The Corporations (Fees) Amendment Bill 2010 (the Fees Bill) is a supporting Bill which contains amendments regarding chargeable matters in support of the measures in the main Bill. This is required to be in a separate Bill for constitutional reasons.
Date of effect: The Bill commences on a single day fixed by Proclamation. If commencement does not take place within 12 months of the day the Act receives Royal Assent, then the provisions are repealed. Commencement of the Fees Bill takes place on the date the main Bill commences.
Proposal announced: The measures are based on proposals announced by the Government in a media release on 24 August 2009, and included in an exposure draft and consultation paper released on 2 December 2009.
Financial impact: Nil. The Government will incur capital costs of approximately $6 million associated with the acquisition of the relevant market supervision software and fitout requirements. The total operating costs associated with ASIC's new responsibility are expected to be $53.5 million over the five years to 2013-14. The costs associated with preparing ASIC for the performance of the supervisory function and the ongoing performance of supervision by ASIC will be fully recoverable by ASIC over the forward estimates via a levy on market operators.

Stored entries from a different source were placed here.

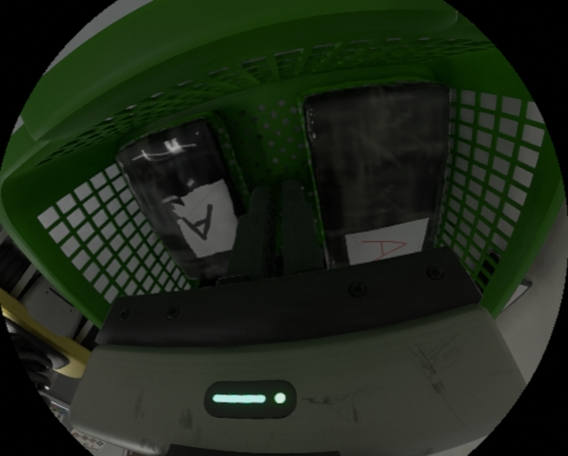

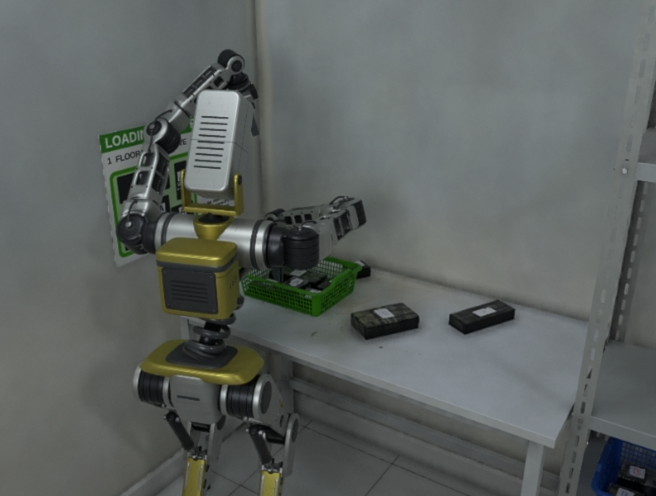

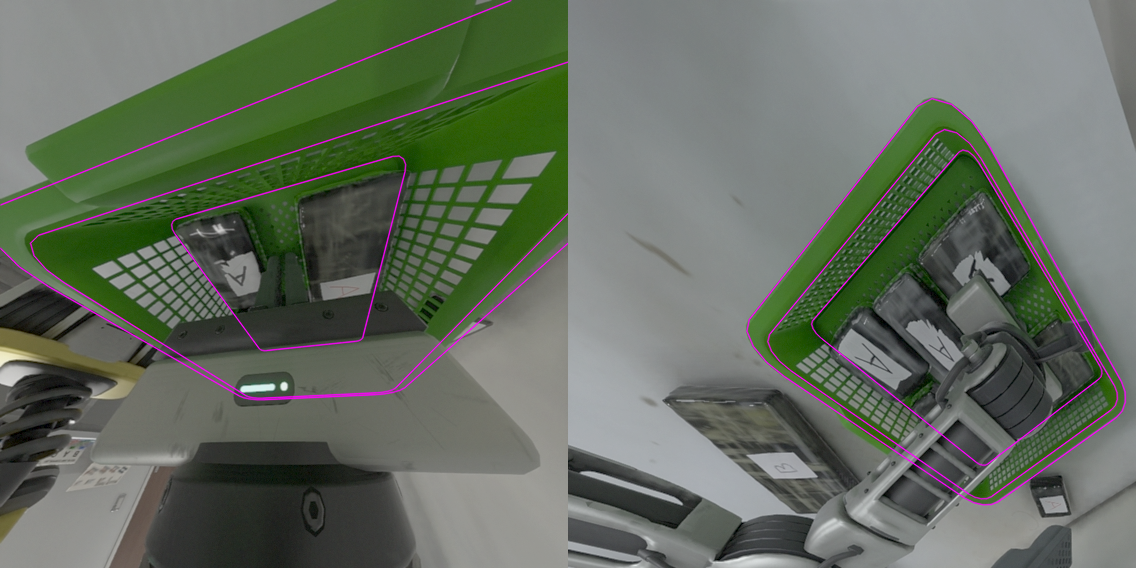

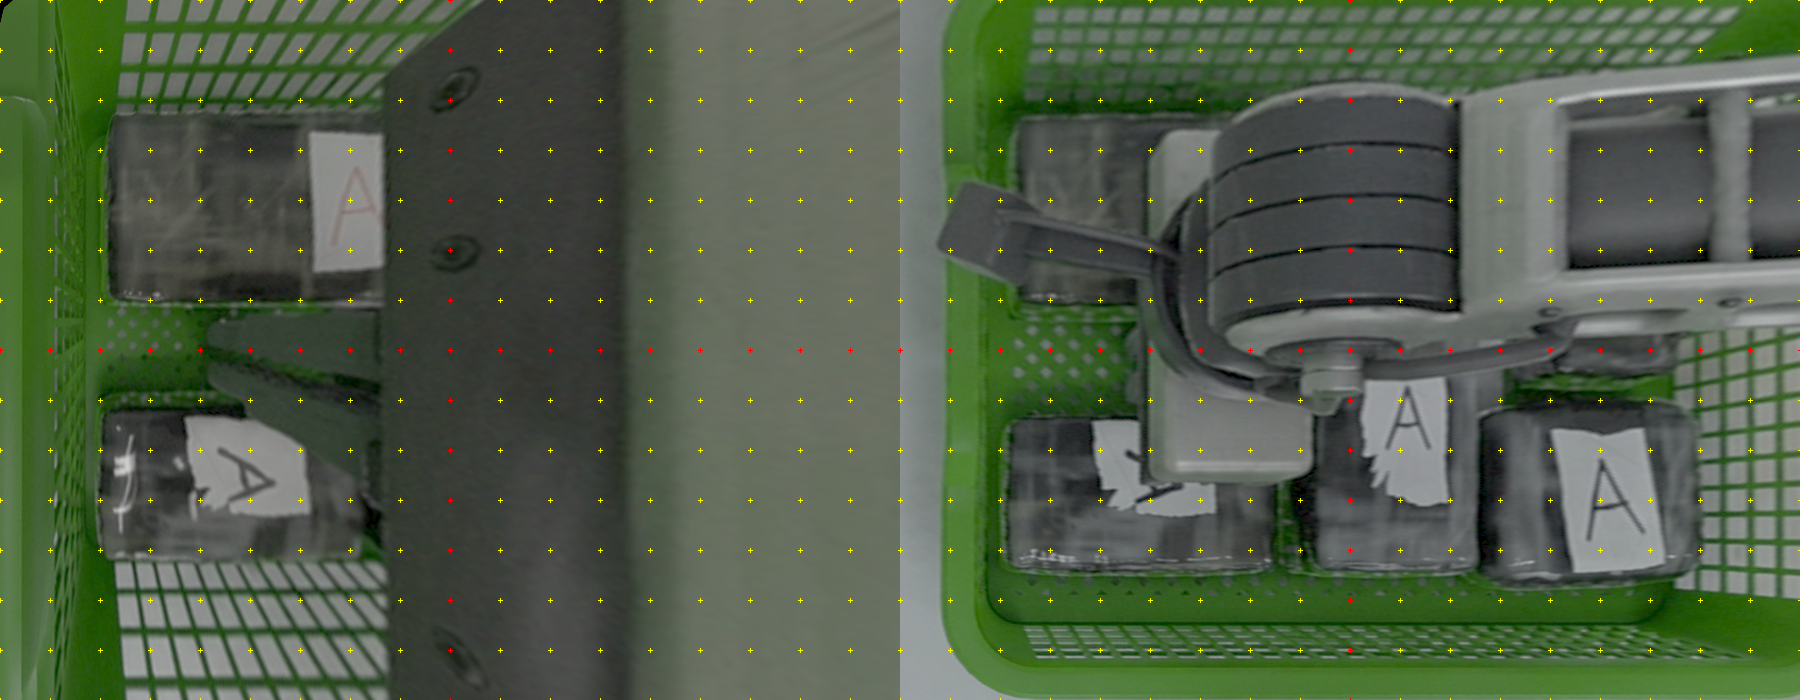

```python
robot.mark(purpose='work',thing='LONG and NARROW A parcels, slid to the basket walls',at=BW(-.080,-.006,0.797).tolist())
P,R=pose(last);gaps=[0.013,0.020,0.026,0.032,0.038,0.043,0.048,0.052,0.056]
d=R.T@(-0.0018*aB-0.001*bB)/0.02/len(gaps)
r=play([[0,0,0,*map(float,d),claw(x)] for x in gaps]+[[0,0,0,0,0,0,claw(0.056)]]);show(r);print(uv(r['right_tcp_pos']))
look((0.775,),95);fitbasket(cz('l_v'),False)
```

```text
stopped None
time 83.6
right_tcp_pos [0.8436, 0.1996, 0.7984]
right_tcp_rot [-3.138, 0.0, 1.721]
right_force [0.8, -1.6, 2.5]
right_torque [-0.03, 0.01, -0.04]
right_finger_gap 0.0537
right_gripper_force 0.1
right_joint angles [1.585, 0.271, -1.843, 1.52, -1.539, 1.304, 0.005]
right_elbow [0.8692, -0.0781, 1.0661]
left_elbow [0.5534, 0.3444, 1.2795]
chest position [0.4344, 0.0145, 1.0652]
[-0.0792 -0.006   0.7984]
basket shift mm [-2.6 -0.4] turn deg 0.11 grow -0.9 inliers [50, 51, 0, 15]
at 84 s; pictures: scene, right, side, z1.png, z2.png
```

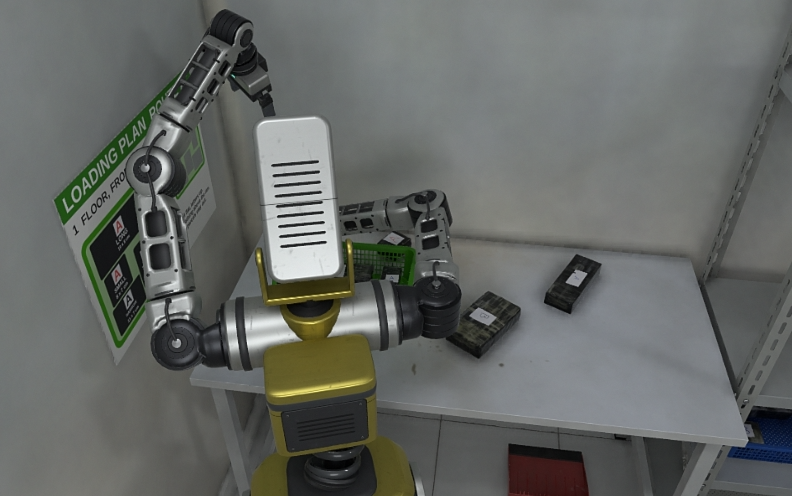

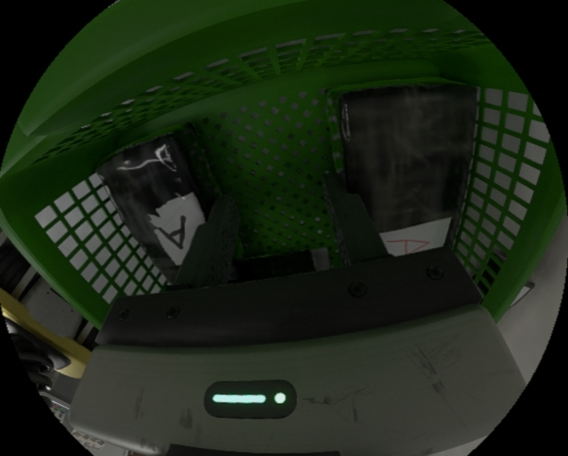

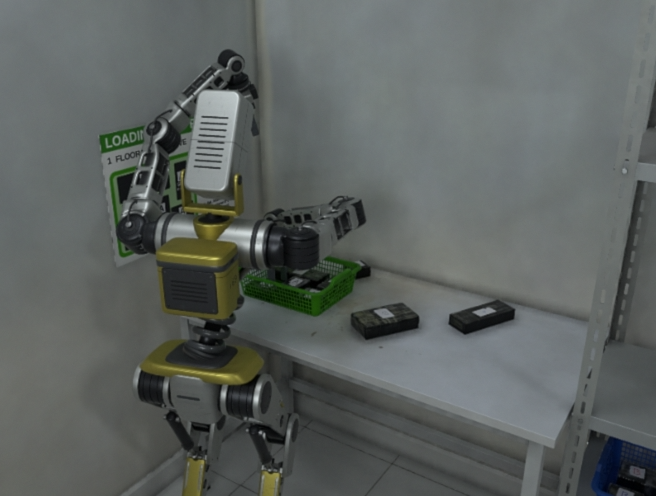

Compliance cost impact: The Bill will have a compliance cost impact on market operators and participants who will be required to comply with the new ASIC-set market integrity rules. The amount of compliance cost impact will depend on the rules to be set by ASIC. As such, it is not possible to quantify the costs until the rules are made. Also, there will be levies applied to market operators under the Fees Bill, the details of which will be set out in the Regulations. The cost as a result of this levy will to some degree be offset by the fact that market operators will have lower operational costs as a result of the removal of the obligation on market operators to supervise trading on their markets.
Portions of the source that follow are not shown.